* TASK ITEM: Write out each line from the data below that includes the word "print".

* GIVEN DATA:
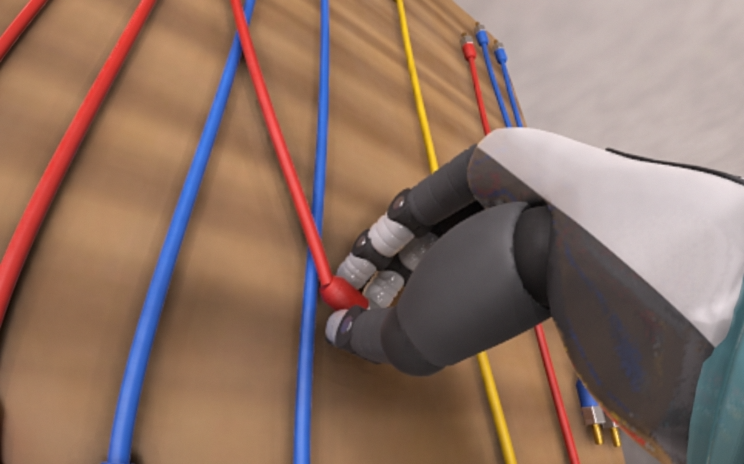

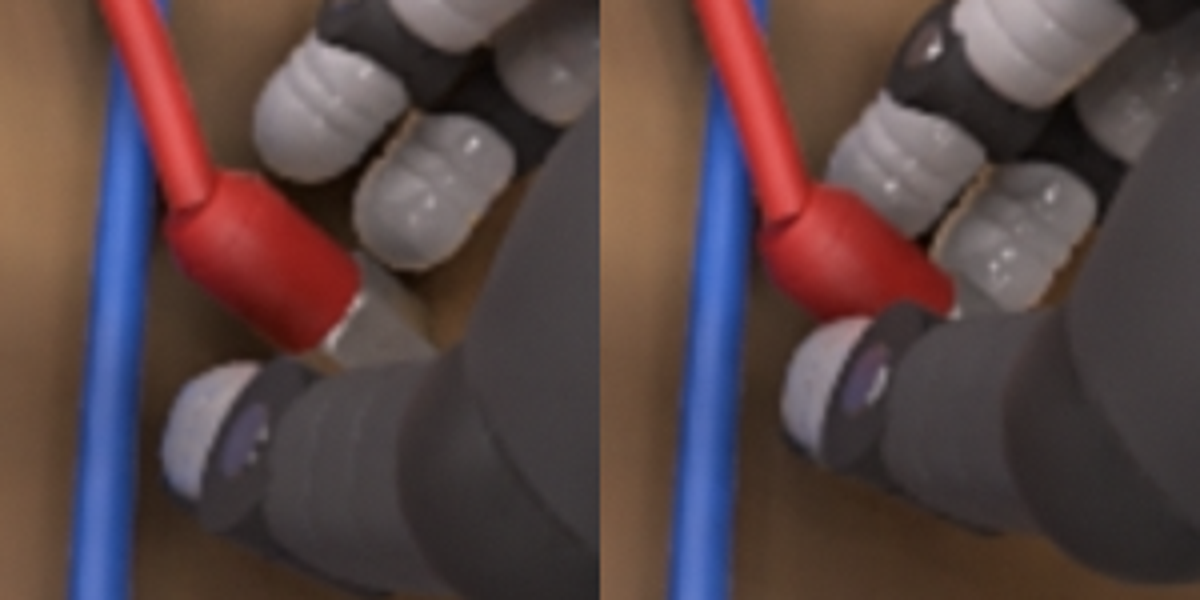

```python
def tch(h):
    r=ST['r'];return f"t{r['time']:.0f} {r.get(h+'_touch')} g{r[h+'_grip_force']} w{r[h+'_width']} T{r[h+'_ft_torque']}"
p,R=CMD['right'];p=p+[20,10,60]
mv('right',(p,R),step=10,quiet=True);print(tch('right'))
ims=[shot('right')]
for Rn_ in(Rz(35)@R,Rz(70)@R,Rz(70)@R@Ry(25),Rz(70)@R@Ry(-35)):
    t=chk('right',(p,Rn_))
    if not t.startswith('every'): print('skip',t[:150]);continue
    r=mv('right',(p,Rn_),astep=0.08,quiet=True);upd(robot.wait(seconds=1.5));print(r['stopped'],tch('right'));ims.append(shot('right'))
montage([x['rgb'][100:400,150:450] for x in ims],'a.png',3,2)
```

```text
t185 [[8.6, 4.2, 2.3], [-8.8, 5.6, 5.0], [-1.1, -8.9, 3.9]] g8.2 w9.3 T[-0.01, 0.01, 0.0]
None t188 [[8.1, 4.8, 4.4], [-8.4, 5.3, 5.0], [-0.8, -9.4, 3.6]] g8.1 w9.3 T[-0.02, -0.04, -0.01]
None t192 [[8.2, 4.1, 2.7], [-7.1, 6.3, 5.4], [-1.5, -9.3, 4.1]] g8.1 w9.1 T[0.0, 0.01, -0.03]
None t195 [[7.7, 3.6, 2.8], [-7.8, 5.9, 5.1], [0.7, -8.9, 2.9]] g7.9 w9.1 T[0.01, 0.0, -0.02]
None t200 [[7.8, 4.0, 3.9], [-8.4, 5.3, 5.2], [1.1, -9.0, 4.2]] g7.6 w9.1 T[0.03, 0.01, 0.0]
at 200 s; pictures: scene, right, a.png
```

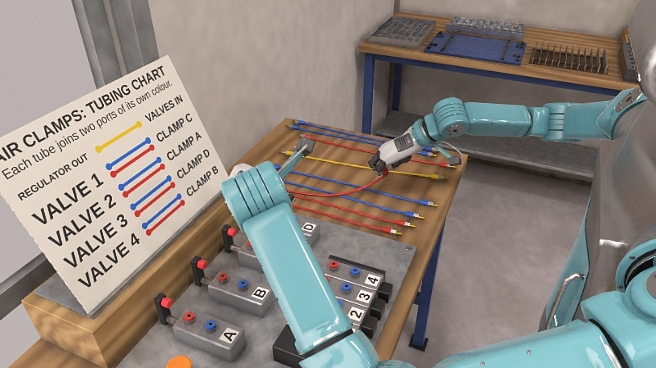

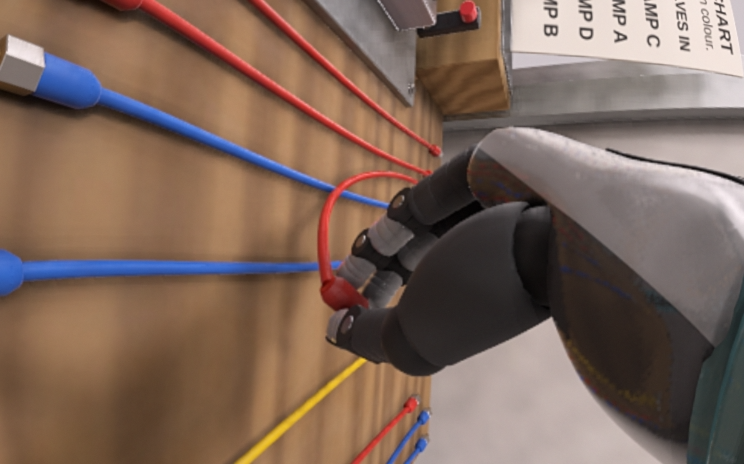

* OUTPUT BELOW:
mv('right',(p,R),step=10,quiet=True);print(tch('right'))
    if not t.startswith('every'): print('skip',t[:150]);continue
    r=mv('right',(p,Rn_),astep=0.08,quiet=True);upd(robot.wait(seconds=1.5));print(r['stopped'],tch('right'));ims.append(shot('right'))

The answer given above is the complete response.